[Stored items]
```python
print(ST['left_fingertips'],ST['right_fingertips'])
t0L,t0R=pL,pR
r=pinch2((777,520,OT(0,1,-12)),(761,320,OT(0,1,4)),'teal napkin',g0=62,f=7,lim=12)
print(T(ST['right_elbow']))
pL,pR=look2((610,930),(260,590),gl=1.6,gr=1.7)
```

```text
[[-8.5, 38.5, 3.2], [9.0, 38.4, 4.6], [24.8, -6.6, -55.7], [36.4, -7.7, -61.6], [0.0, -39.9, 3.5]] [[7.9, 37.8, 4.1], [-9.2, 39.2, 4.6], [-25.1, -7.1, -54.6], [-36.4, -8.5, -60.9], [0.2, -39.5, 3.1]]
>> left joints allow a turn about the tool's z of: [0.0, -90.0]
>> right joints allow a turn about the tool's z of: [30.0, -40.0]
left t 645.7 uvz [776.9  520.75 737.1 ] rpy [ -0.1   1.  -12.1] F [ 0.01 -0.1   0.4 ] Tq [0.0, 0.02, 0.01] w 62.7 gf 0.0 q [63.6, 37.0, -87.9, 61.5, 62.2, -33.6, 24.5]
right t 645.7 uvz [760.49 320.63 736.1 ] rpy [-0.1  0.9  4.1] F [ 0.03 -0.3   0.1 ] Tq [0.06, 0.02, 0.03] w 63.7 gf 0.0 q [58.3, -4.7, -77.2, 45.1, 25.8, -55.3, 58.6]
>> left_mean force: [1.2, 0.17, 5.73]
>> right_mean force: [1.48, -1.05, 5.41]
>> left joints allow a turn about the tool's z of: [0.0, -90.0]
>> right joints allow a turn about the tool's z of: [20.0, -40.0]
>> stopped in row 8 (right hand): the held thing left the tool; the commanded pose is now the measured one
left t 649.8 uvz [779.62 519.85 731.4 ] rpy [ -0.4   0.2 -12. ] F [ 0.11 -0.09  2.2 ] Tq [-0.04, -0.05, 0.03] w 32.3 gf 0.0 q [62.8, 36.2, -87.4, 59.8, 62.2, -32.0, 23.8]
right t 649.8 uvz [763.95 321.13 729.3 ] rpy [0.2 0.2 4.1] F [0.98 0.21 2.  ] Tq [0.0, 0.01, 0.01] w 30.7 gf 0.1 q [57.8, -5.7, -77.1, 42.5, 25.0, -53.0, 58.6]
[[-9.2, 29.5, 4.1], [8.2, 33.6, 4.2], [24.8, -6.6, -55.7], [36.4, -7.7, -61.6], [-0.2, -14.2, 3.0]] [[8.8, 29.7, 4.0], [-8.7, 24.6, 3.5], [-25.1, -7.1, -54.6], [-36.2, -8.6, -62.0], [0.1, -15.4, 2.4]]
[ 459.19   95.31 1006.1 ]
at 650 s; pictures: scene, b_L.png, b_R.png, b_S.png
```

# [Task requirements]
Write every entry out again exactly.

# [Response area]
```python
print(ST['left_fingertips'],ST['right_fingertips'])
t0L,t0R=pL,pR
r=pinch2((777,520,OT(0,1,-12)),(761,320,OT(0,1,4)),'teal napkin',g0=62,f=7,lim=12)
print(T(ST['right_elbow']))
pL,pR=look2((610,930),(260,590),gl=1.6,gr=1.7)
```

```text
[[-8.5, 38.5, 3.2], [9.0, 38.4, 4.6], [24.8, -6.6, -55.7], [36.4, -7.7, -61.6], [0.0, -39.9, 3.5]] [[7.9, 37.8, 4.1], [-9.2, 39.2, 4.6], [-25.1, -7.1, -54.6], [-36.4, -8.5, -60.9], [0.2, -39.5, 3.1]]
>> left joints allow a turn about the tool's z of: [0.0, -90.0]
>> right joints allow a turn about the tool's z of: [30.0, -40.0]
left t 645.7 uvz [776.9  520.75 737.1 ] rpy [ -0.1   1.  -12.1] F [ 0.01 -0.1   0.4 ] Tq [0.0, 0.02, 0.01] w 62.7 gf 0.0 q [63.6, 37.0, -87.9, 61.5, 62.2, -33.6, 24.5]
right t 645.7 uvz [760.49 320.63 736.1 ] rpy [-0.1  0.9  4.1] F [ 0.03 -0.3   0.1 ] Tq [0.06, 0.02, 0.03] w 63.7 gf 0.0 q [58.3, -4.7, -77.2, 45.1, 25.8, -55.3, 58.6]
>> left_mean force: [1.2, 0.17, 5.73]
>> right_mean force: [1.48, -1.05, 5.41]
>> left joints allow a turn about the tool's z of: [0.0, -90.0]
>> right joints allow a turn about the tool's z of: [20.0, -40.0]
>> stopped in row 8 (right hand): the held thing left the tool; the commanded pose is now the measured one
left t 649.8 uvz [779.62 519.85 731.4 ] rpy [ -0.4   0.2 -12. ] F [ 0.11 -0.09  2.2 ] Tq [-0.04, -0.05, 0.03] w 32.3 gf 0.0 q [62.8, 36.2, -87.4, 59.8, 62.2, -32.0, 23.8]
right t 649.8 uvz [763.95 321.13 729.3 ] rpy [0.2 0.2 4.1] F [0.98 0.21 2.  ] Tq [0.0, 0.01, 0.01] w 30.7 gf 0.1 q [57.8, -5.7, -77.1, 42.5, 25.0, -53.0, 58.6]
[[-9.2, 29.5, 4.1], [8.2, 33.6, 4.2], [24.8, -6.6, -55.7], [36.4, -7.7, -61.6], [-0.2, -14.2, 3.0]] [[8.8, 29.7, 4.0], [-8.7, 24.6, 3.5], [-25.1, -7.1, -54.6], [-36.2, -8.6, -62.0], [0.1, -15.4, 2.4]]
[ 459.19   95.31 1006.1 ]
at 650 s; pictures: scene, b_L.png, b_R.png, b_S.png
```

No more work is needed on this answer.